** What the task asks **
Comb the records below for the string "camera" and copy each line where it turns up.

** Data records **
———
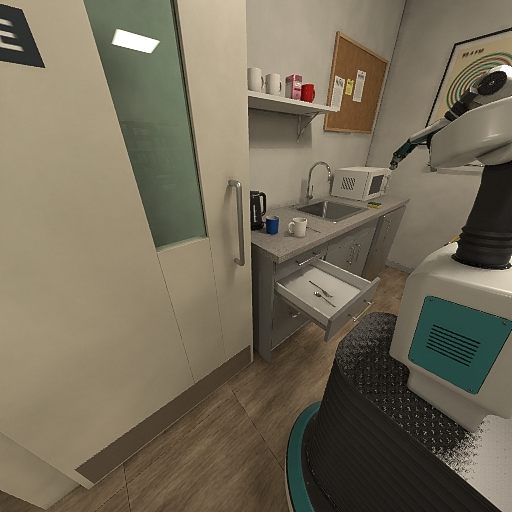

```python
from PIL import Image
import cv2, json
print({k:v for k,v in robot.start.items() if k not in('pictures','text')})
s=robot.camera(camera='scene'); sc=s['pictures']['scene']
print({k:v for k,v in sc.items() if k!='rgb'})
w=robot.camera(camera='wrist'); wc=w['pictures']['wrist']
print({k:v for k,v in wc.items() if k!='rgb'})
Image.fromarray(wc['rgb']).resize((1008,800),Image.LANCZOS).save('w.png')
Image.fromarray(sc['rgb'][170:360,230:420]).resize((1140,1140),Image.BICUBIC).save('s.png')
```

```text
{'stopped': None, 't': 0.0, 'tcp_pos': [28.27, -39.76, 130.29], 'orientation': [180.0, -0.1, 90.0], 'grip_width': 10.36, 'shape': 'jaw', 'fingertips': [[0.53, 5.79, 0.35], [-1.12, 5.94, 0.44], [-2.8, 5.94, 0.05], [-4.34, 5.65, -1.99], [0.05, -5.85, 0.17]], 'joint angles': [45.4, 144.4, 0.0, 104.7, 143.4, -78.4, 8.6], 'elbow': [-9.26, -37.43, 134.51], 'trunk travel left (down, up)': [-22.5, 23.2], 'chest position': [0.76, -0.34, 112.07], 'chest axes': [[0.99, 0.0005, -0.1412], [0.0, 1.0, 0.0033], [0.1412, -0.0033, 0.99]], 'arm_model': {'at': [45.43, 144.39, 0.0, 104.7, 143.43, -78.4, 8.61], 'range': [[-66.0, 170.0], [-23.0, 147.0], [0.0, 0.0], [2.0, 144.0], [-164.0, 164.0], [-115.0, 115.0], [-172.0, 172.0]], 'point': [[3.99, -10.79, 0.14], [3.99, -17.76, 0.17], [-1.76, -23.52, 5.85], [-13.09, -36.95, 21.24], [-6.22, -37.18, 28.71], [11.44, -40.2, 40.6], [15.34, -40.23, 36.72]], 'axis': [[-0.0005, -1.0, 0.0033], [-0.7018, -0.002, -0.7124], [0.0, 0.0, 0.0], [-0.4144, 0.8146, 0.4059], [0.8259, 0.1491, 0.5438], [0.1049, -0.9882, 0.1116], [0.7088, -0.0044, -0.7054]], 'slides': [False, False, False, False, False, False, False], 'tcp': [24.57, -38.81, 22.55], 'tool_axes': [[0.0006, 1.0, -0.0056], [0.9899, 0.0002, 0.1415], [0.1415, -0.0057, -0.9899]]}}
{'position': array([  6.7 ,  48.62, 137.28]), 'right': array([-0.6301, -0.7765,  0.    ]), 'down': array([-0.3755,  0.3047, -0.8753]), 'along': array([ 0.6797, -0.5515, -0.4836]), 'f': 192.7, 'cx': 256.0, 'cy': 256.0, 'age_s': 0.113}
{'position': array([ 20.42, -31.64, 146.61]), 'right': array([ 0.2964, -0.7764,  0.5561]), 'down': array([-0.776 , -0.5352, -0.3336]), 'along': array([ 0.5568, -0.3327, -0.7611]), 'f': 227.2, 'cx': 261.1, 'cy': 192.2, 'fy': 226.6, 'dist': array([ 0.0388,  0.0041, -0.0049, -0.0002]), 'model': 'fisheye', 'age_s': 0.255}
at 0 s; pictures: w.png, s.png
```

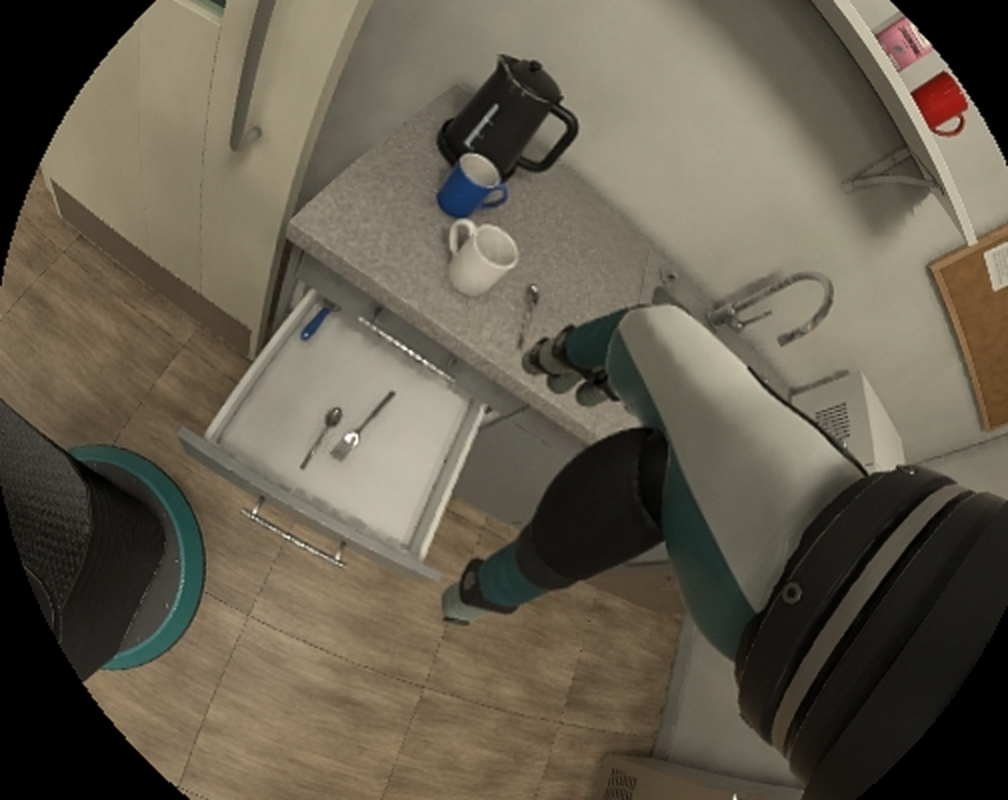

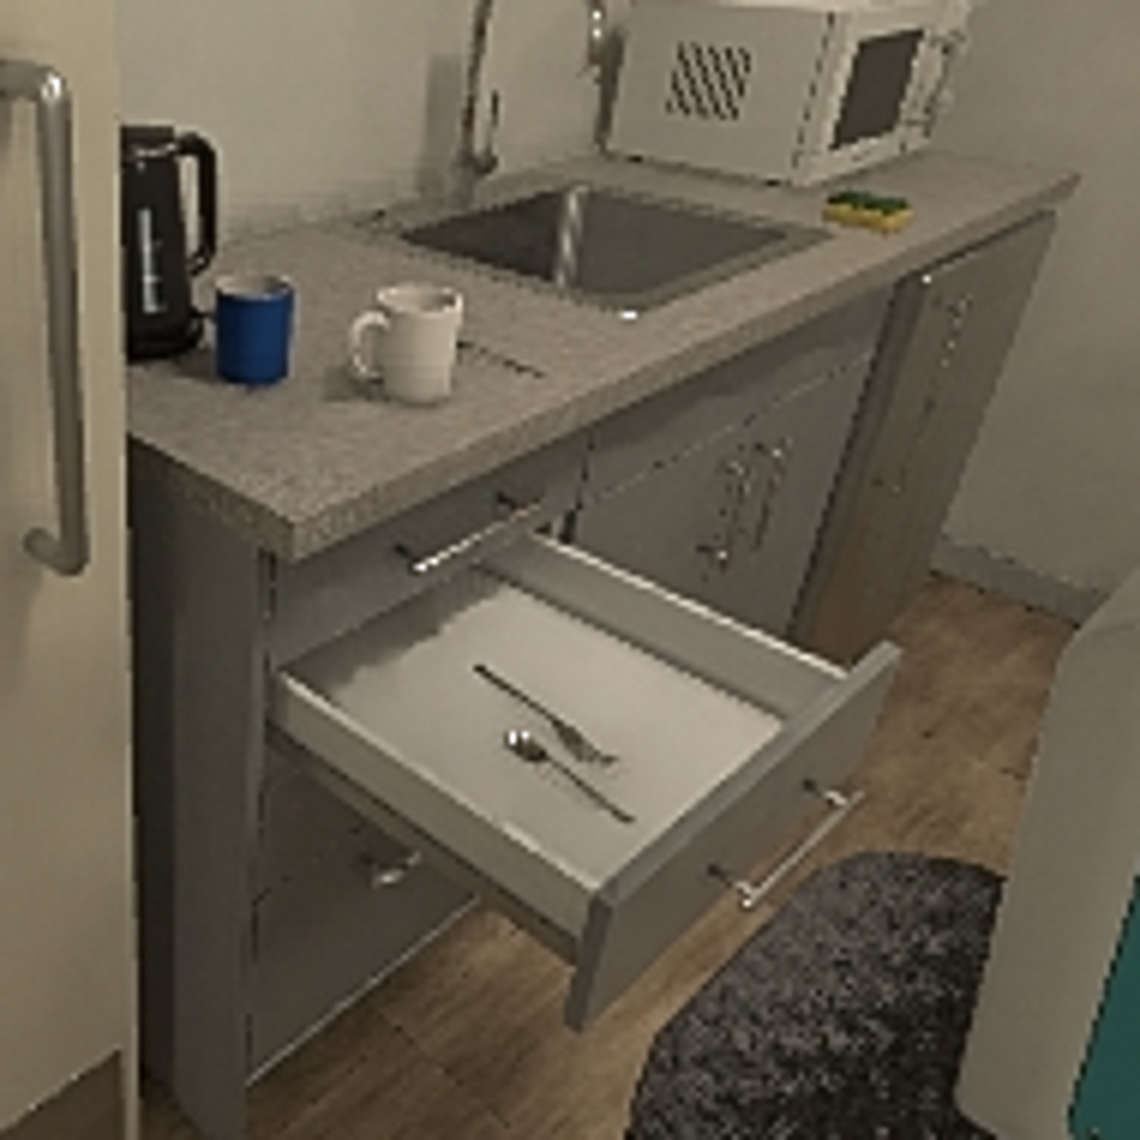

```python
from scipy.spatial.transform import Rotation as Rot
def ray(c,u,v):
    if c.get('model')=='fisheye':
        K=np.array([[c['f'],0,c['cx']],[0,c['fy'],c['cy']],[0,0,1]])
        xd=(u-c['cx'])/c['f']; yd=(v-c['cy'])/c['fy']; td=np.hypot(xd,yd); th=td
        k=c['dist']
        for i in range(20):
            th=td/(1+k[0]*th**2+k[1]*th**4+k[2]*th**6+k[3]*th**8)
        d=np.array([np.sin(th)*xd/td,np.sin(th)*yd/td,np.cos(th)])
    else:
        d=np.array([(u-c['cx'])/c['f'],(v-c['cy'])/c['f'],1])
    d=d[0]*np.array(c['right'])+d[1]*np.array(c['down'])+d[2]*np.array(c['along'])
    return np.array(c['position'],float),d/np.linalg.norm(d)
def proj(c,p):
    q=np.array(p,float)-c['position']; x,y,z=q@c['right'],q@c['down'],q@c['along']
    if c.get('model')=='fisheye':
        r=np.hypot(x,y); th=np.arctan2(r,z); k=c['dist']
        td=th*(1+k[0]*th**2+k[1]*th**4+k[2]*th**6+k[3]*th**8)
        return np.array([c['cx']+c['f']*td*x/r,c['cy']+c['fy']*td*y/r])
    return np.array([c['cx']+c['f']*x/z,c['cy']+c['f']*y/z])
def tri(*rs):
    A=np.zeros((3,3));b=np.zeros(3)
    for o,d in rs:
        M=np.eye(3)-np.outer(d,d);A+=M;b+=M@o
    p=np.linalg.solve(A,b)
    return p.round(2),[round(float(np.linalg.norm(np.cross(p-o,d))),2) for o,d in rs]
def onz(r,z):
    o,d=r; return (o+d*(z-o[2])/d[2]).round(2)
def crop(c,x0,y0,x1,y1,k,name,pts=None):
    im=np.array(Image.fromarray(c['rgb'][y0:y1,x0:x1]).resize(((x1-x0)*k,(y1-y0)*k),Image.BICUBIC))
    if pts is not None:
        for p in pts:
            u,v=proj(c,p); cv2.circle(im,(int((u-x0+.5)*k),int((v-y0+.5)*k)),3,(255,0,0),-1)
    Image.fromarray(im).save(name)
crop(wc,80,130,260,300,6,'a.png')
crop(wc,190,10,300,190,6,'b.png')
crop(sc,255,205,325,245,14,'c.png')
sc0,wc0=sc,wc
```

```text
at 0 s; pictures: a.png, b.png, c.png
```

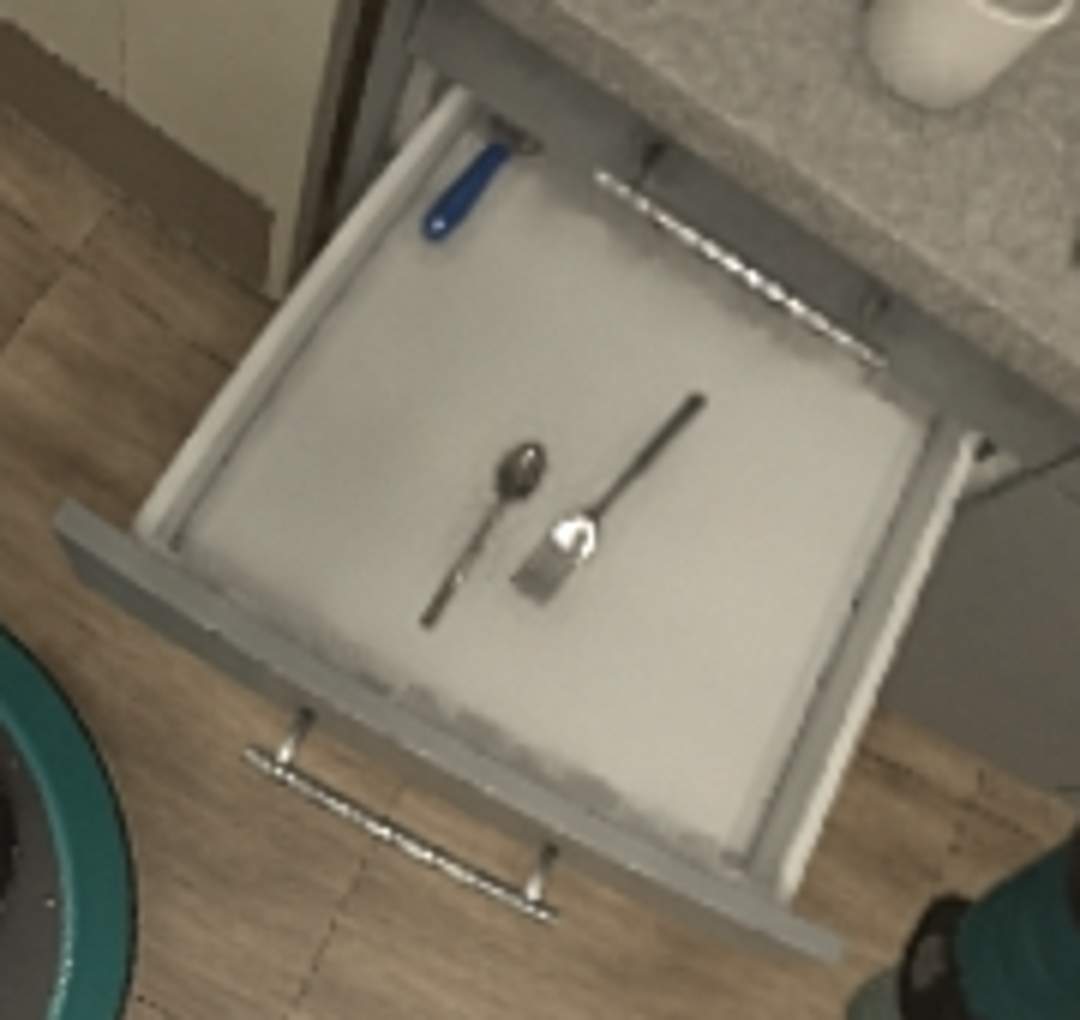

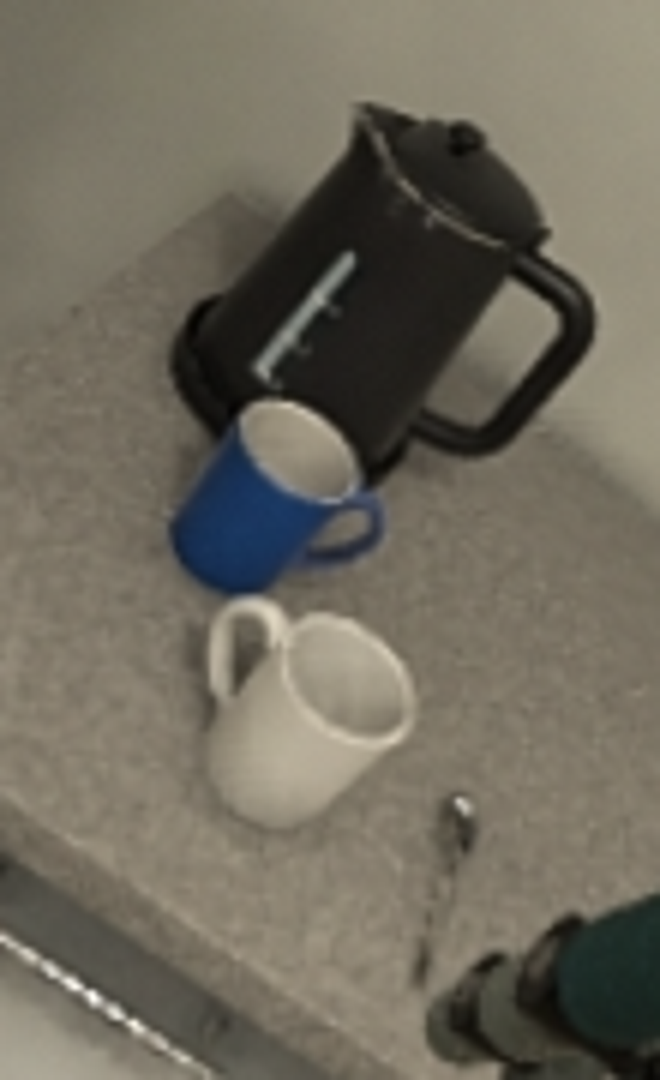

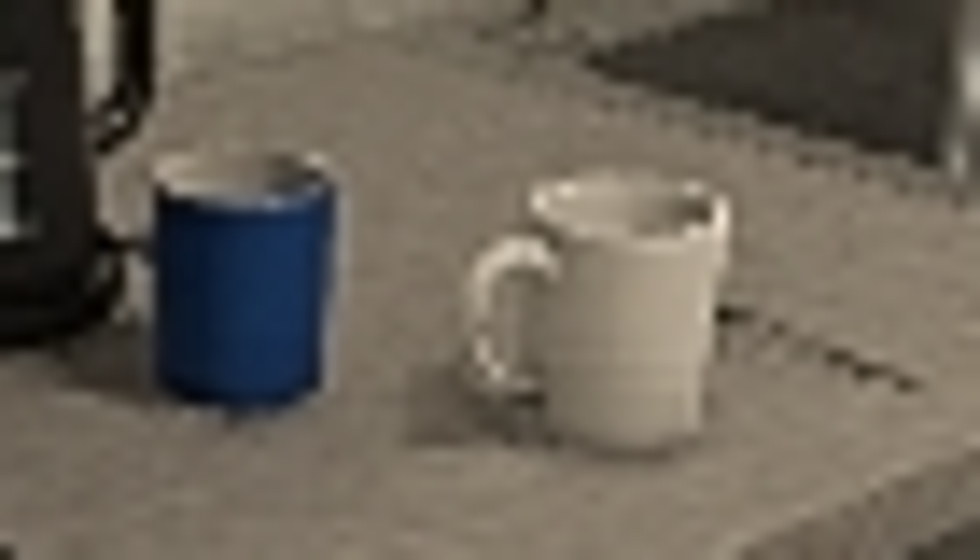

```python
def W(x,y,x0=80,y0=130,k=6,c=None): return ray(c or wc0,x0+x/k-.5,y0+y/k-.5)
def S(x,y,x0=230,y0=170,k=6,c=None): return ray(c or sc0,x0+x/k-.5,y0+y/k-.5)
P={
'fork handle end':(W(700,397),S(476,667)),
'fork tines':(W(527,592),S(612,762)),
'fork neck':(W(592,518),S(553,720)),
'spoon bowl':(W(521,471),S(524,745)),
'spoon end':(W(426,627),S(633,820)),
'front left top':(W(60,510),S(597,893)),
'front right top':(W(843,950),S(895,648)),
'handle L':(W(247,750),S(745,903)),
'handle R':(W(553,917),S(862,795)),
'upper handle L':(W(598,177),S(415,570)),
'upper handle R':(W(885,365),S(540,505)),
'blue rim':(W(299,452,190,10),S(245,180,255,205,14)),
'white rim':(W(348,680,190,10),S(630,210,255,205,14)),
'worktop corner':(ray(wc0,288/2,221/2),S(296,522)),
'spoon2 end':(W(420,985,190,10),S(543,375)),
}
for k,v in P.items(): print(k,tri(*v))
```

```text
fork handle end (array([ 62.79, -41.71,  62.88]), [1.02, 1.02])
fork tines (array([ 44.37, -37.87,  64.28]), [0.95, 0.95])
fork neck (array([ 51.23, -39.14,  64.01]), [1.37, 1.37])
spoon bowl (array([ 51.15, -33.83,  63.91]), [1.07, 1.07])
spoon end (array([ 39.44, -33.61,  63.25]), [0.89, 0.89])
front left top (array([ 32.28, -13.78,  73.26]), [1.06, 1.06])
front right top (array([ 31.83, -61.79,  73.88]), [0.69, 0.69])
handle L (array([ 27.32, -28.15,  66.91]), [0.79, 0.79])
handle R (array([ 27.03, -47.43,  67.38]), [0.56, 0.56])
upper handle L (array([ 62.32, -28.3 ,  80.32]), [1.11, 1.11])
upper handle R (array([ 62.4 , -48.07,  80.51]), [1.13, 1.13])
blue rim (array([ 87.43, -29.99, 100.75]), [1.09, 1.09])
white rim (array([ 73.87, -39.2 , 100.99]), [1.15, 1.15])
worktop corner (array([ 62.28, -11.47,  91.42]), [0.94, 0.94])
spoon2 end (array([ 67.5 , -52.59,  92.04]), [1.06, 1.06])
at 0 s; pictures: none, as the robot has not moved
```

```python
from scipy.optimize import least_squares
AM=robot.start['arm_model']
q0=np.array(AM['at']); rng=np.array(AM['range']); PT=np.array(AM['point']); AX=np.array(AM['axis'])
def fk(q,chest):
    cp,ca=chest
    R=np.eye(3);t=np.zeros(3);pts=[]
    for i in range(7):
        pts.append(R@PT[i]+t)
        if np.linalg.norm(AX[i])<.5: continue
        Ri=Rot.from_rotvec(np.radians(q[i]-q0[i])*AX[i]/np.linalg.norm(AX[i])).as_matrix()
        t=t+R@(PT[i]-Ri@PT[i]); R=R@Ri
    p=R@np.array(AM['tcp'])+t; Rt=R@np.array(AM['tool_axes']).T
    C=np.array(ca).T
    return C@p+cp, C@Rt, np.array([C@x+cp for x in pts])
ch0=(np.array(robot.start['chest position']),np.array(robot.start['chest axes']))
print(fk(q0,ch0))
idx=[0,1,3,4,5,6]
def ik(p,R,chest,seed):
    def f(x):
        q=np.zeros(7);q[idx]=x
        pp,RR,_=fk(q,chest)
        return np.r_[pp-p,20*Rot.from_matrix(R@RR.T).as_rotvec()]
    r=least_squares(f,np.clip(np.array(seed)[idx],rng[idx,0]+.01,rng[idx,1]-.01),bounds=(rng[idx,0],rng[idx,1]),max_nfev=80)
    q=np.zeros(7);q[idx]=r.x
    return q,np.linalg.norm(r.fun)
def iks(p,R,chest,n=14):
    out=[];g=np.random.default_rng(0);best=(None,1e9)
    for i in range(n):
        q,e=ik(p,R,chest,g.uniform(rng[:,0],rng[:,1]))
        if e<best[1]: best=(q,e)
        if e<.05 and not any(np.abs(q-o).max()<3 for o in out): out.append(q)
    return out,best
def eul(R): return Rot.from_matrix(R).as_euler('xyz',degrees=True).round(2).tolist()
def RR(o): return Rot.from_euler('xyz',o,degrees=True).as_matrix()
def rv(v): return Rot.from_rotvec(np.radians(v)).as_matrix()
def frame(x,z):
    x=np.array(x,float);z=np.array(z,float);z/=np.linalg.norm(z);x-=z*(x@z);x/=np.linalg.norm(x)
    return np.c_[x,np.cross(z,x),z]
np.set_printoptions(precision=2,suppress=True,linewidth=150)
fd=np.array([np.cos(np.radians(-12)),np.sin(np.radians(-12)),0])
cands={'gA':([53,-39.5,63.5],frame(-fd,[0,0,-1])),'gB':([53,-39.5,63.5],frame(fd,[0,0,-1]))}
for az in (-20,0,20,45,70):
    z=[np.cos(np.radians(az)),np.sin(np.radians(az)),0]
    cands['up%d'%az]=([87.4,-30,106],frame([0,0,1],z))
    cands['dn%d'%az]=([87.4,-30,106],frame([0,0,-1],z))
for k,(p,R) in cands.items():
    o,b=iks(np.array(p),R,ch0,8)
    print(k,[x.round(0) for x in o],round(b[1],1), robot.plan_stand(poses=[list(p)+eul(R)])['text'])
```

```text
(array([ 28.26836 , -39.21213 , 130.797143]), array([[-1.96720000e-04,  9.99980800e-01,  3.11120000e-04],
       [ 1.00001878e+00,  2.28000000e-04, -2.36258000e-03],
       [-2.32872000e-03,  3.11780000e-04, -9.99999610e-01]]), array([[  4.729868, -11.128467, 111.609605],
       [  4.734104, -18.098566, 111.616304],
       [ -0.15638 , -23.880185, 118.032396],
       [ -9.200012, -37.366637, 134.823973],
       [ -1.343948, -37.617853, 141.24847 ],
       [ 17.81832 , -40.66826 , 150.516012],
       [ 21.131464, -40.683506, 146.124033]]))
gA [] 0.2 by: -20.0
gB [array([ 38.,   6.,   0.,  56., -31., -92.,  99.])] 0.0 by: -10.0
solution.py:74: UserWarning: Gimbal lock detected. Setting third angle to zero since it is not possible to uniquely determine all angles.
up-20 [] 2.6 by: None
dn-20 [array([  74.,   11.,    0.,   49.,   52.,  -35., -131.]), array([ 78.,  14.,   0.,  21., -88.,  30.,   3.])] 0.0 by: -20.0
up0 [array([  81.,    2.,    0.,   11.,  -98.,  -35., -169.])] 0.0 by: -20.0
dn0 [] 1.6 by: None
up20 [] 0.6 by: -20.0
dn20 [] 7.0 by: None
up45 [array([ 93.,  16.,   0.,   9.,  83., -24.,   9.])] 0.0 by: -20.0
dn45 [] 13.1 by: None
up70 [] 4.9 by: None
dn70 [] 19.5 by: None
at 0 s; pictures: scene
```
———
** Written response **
s=robot.camera(camera='scene'); sc=s['pictures']['scene']
w=robot.camera(camera='wrist'); wc=w['pictures']['wrist']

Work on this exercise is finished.